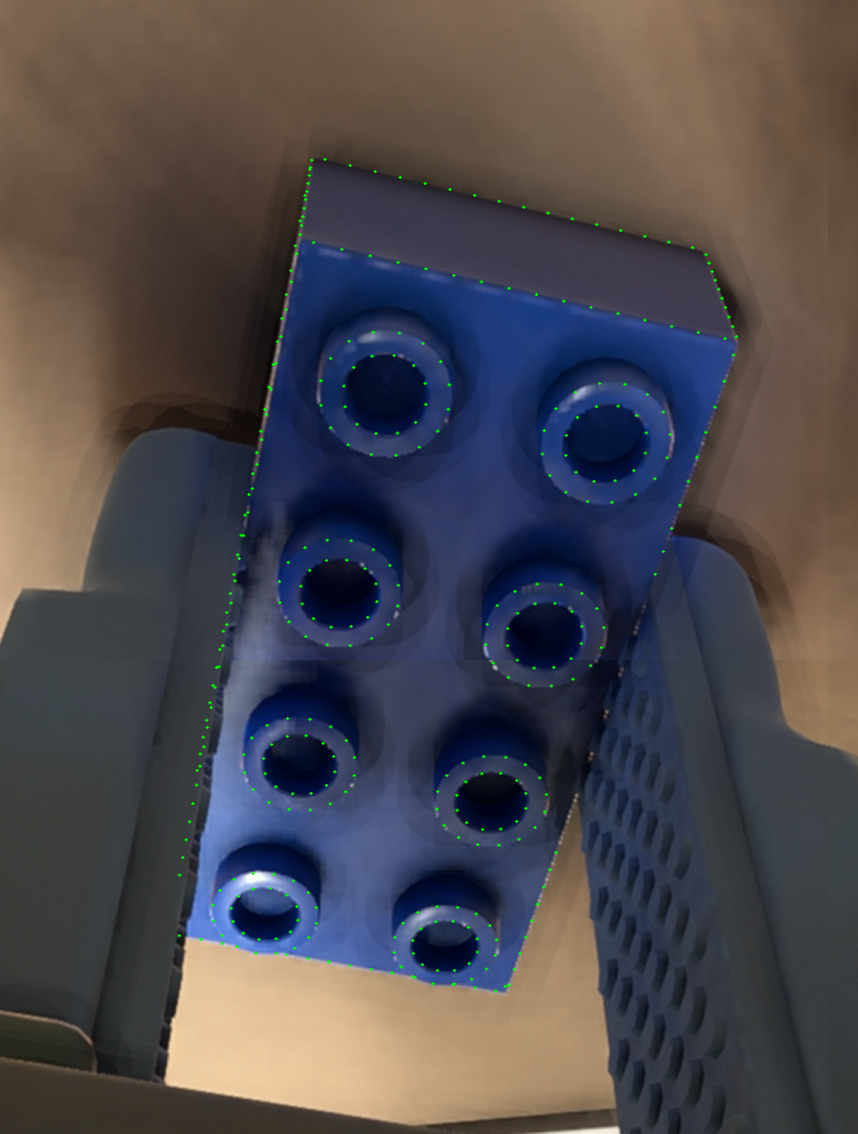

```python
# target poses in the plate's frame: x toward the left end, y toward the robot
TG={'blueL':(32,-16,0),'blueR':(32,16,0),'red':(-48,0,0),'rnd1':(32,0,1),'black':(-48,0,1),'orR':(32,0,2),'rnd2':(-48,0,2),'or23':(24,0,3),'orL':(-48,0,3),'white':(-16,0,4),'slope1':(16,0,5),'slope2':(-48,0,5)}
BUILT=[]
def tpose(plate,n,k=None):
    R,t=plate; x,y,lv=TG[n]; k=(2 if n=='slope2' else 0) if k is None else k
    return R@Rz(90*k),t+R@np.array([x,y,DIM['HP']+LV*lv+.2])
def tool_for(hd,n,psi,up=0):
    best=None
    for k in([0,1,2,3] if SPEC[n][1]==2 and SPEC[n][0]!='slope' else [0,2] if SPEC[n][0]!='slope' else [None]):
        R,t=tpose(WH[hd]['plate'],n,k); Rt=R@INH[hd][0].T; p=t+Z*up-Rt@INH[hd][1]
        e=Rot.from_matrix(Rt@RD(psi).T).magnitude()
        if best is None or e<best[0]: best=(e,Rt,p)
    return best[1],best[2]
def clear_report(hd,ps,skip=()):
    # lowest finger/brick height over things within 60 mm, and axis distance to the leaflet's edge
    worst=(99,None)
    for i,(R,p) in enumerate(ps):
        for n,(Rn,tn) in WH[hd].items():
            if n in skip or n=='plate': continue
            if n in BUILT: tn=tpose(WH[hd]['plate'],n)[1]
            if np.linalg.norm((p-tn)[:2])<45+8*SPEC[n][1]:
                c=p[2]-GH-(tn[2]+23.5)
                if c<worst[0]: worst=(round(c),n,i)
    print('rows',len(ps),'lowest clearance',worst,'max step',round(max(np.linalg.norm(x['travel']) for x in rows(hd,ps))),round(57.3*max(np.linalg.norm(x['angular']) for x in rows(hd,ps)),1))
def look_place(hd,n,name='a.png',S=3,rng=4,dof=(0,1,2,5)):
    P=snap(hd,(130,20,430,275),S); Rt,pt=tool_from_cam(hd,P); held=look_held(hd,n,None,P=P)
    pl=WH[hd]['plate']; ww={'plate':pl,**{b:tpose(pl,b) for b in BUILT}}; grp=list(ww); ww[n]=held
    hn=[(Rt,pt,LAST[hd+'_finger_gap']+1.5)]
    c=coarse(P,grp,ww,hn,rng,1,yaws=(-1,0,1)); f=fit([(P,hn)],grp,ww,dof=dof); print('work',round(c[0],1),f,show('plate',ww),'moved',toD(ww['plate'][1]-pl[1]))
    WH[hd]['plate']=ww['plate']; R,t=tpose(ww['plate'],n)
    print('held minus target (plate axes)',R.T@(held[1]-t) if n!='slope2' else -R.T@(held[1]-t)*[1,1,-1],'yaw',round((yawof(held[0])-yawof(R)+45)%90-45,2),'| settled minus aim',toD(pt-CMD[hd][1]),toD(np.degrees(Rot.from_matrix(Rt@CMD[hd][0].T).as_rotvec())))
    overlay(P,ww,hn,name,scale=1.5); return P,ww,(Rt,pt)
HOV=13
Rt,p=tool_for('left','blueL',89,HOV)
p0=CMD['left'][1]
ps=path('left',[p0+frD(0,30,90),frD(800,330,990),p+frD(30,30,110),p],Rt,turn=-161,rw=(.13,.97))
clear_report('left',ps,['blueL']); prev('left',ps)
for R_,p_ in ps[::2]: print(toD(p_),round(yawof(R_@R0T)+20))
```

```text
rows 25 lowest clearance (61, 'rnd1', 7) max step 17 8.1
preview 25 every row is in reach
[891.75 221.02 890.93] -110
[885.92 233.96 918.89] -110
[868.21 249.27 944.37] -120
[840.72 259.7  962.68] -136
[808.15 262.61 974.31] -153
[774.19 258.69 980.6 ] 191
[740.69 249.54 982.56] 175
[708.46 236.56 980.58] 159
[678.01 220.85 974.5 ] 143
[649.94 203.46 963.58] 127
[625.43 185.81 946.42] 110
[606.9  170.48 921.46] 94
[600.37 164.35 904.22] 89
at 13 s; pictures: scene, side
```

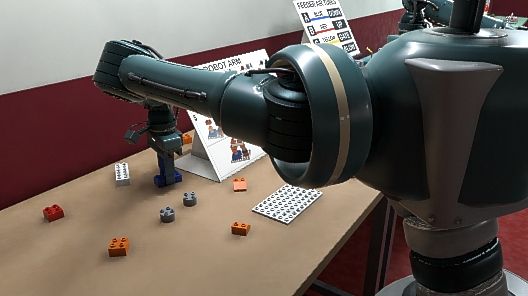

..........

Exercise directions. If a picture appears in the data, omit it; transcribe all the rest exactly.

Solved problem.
```python
# target poses in the plate's frame: x toward the left end, y toward the robot
TG={'blueL':(32,-16,0),'blueR':(32,16,0),'red':(-48,0,0),'rnd1':(32,0,1),'black':(-48,0,1),'orR':(32,0,2),'rnd2':(-48,0,2),'or23':(24,0,3),'orL':(-48,0,3),'white':(-16,0,4),'slope1':(16,0,5),'slope2':(-48,0,5)}
BUILT=[]
def tpose(plate,n,k=None):
    R,t=plate; x,y,lv=TG[n]; k=(2 if n=='slope2' else 0) if k is None else k
    return R@Rz(90*k),t+R@np.array([x,y,DIM['HP']+LV*lv+.2])
def tool_for(hd,n,psi,up=0):
    best=None
    for k in([0,1,2,3] if SPEC[n][1]==2 and SPEC[n][0]!='slope' else [0,2] if SPEC[n][0]!='slope' else [None]):
        R,t=tpose(WH[hd]['plate'],n,k); Rt=R@INH[hd][0].T; p=t+Z*up-Rt@INH[hd][1]
        e=Rot.from_matrix(Rt@RD(psi).T).magnitude()
        if best is None or e<best[0]: best=(e,Rt,p)
    return best[1],best[2]
def clear_report(hd,ps,skip=()):
    # lowest finger/brick height over things within 60 mm, and axis distance to the leaflet's edge
    worst=(99,None)
    for i,(R,p) in enumerate(ps):
        for n,(Rn,tn) in WH[hd].items():
            if n in skip or n=='plate': continue
            if n in BUILT: tn=tpose(WH[hd]['plate'],n)[1]
            if np.linalg.norm((p-tn)[:2])<45+8*SPEC[n][1]:
                c=p[2]-GH-(tn[2]+23.5)
                if c<worst[0]: worst=(round(c),n,i)
    print('rows',len(ps),'lowest clearance',worst,'max step',round(max(np.linalg.norm(x['travel']) for x in rows(hd,ps))),round(57.3*max(np.linalg.norm(x['angular']) for x in rows(hd,ps)),1))
def look_place(hd,n,name='a.png',S=3,rng=4,dof=(0,1,2,5)):
    P=snap(hd,(130,20,430,275),S); Rt,pt=tool_from_cam(hd,P); held=look_held(hd,n,None,P=P)
    pl=WH[hd]['plate']; ww={'plate':pl,**{b:tpose(pl,b) for b in BUILT}}; grp=list(ww); ww[n]=held
    hn=[(Rt,pt,LAST[hd+'_finger_gap']+1.5)]
    c=coarse(P,grp,ww,hn,rng,1,yaws=(-1,0,1)); f=fit([(P,hn)],grp,ww,dof=dof); print('work',round(c[0],1),f,show('plate',ww),'moved',toD(ww['plate'][1]-pl[1]))
    WH[hd]['plate']=ww['plate']; R,t=tpose(ww['plate'],n)
    print('held minus target (plate axes)',R.T@(held[1]-t) if n!='slope2' else -R.T@(held[1]-t)*[1,1,-1],'yaw',round((yawof(held[0])-yawof(R)+45)%90-45,2),'| settled minus aim',toD(pt-CMD[hd][1]),toD(np.degrees(Rot.from_matrix(Rt@CMD[hd][0].T).as_rotvec())))
    overlay(P,ww,hn,name,scale=1.5); return P,ww,(Rt,pt)
HOV=13
Rt,p=tool_for('left','blueL',89,HOV)
p0=CMD['left'][1]
ps=path('left',[p0+frD(0,30,90),frD(800,330,990),p+frD(30,30,110),p],Rt,turn=-161,rw=(.13,.97))
clear_report('left',ps,['blueL']); prev('left',ps)
for R_,p_ in ps[::2]: print(toD(p_),round(yawof(R_@R0T)+20))
```

```text
rows 25 lowest clearance (61, 'rnd1', 7) max step 17 8.1
preview 25 every row is in reach
[891.75 221.02 890.93] -110
[885.92 233.96 918.89] -110
[868.21 249.27 944.37] -120
[840.72 259.7  962.68] -136
[808.15 262.61 974.31] -153
[774.19 258.69 980.6 ] 191
[740.69 249.54 982.56] 175
[708.46 236.56 980.58] 159
[678.01 220.85 974.5 ] 143
[649.94 203.46 963.58] 127
[625.43 185.81 946.42] 110
[606.9  170.48 921.46] 94
[600.37 164.35 904.22] 89
at 13 s; pictures: scene, side
```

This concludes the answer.